Dengan meningkatnya harga, semakin sulit bagi orang untuk memperoleh bahkan sebagian kecil tanah.
Mariano Parada, 34, aktivis dari Masyarakat Timor-Indonesia, sebuah kelompok nirlaba yang mengadvokasi warga Timor Leste di Kabupaten Belu, mengatakan bahwa setelah UNHCR mengakhiri tugasnya pada tahun 2002, masyarakat diberi kesempatan untuk memilih repatriasi atau pemukiman kembali.
Dia mengatakan hanya repatriasi yang berhasil, sementara pemukiman kembali gagal total.
Sebagian besar ekspatriat Timor yang menetap di distrik hidup dalam kemiskinan parah kecuali sejumlah kecil yang direkrut oleh lembaga pemerintah atau polisi.
"Ini dilema.
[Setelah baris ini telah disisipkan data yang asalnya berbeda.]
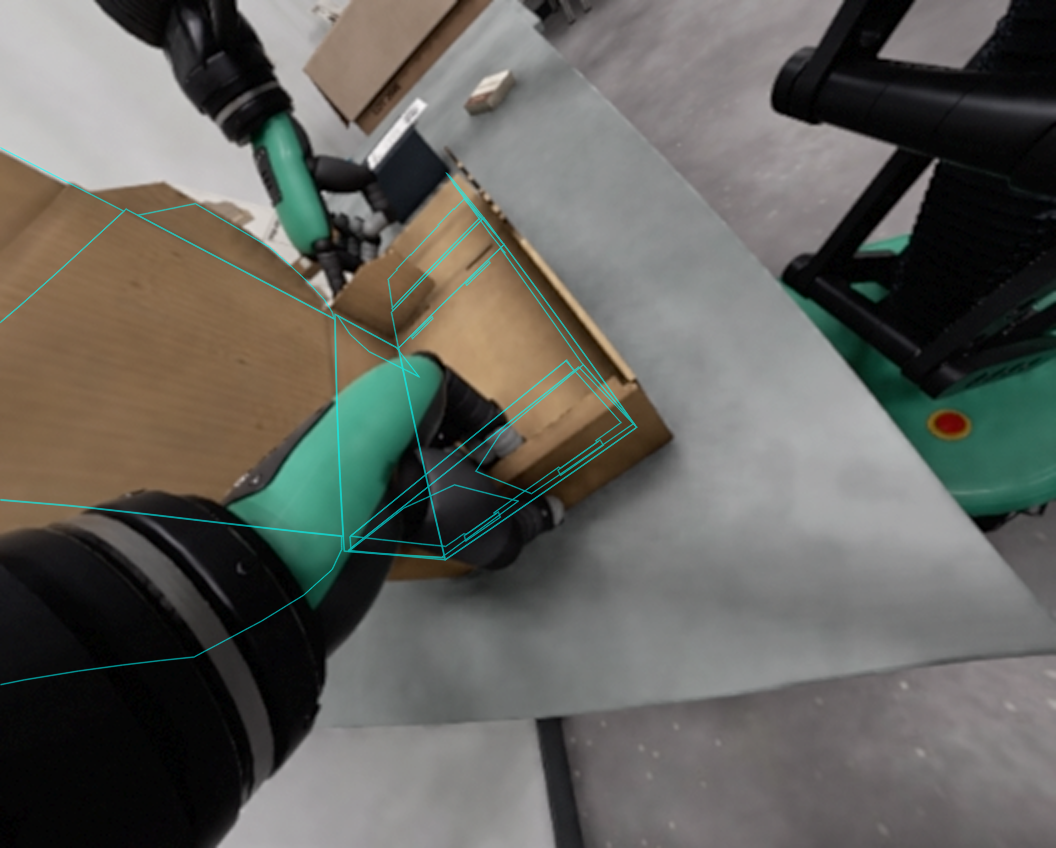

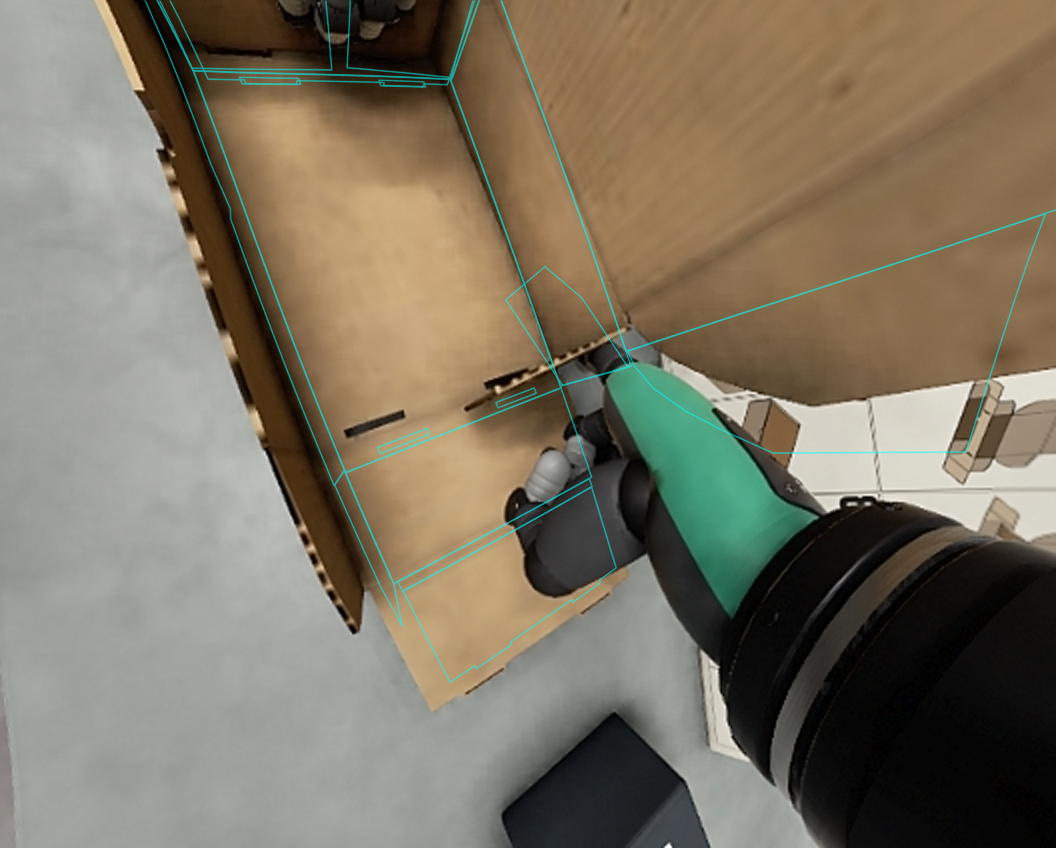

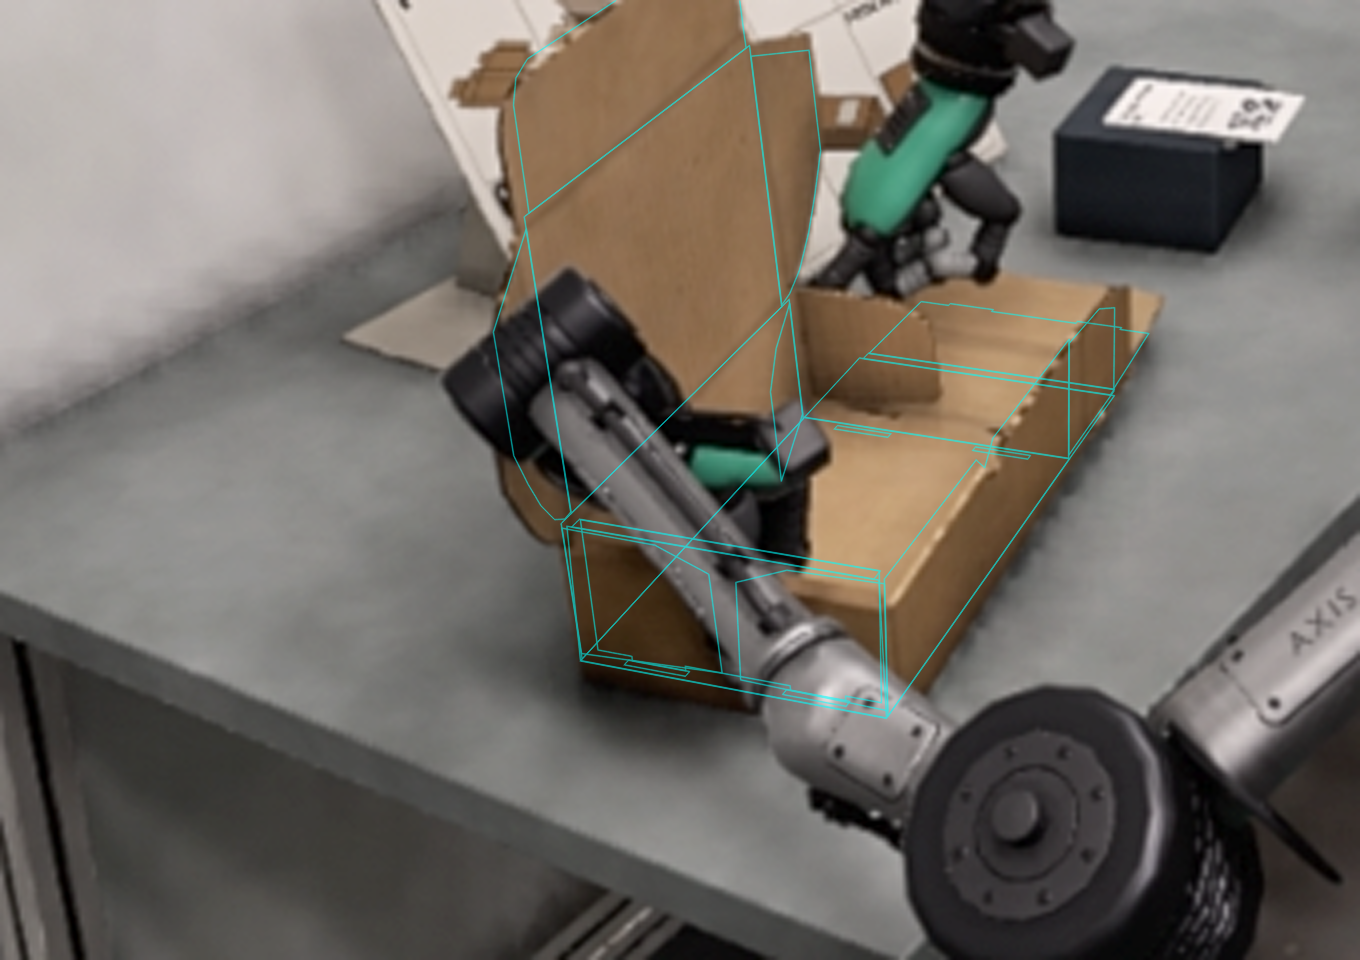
Kami memilih untuk tinggal tetapi tidak memiliki tempat tinggal yang layak. Banyak juga yang tidak bisa kembali ke Timor-Leste. Hidup sangat sulit," katanya.
Parada khawatir kondisi seperti itu akan menjadi bom waktu yang suatu saat akan menimbulkan konflik.
"Ketika orang tidak bisa lagi menahan penderitaan, terus hidup dalam ketidakpastian, saya khawatir itu akan berakhir dengan balas dendam," katanya.
"Orang banyak berkorban. Mereka meninggalkan rumah bahkan ada yang membunuh orang lain selama perang pro-Indonesia.